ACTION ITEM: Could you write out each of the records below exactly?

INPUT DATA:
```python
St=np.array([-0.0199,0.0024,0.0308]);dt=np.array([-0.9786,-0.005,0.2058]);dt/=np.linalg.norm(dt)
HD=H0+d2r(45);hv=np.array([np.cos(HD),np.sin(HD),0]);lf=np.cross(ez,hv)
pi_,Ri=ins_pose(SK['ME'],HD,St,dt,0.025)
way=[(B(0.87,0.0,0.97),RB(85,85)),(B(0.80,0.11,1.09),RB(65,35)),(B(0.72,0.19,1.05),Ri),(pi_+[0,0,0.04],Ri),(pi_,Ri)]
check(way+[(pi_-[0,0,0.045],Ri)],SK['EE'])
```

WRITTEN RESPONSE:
```python
St=np.array([-0.0199,0.0024,0.0308]);dt=np.array([-0.9786,-0.005,0.2058]);dt/=np.linalg.norm(dt)
HD=H0+d2r(45);hv=np.array([np.cos(HD),np.sin(HD),0]);lf=np.cross(ez,hv)
pi_,Ri=ins_pose(SK['ME'],HD,St,dt,0.025)
way=[(B(0.87,0.0,0.97),RB(85,85)),(B(0.80,0.11,1.09),RB(65,35)),(B(0.72,0.19,1.05),Ri),(pi_+[0,0,0.04],Ri),(pi_,Ri)]
check(way+[(pi_-[0,0,0.045],Ri)],SK['EE'])
```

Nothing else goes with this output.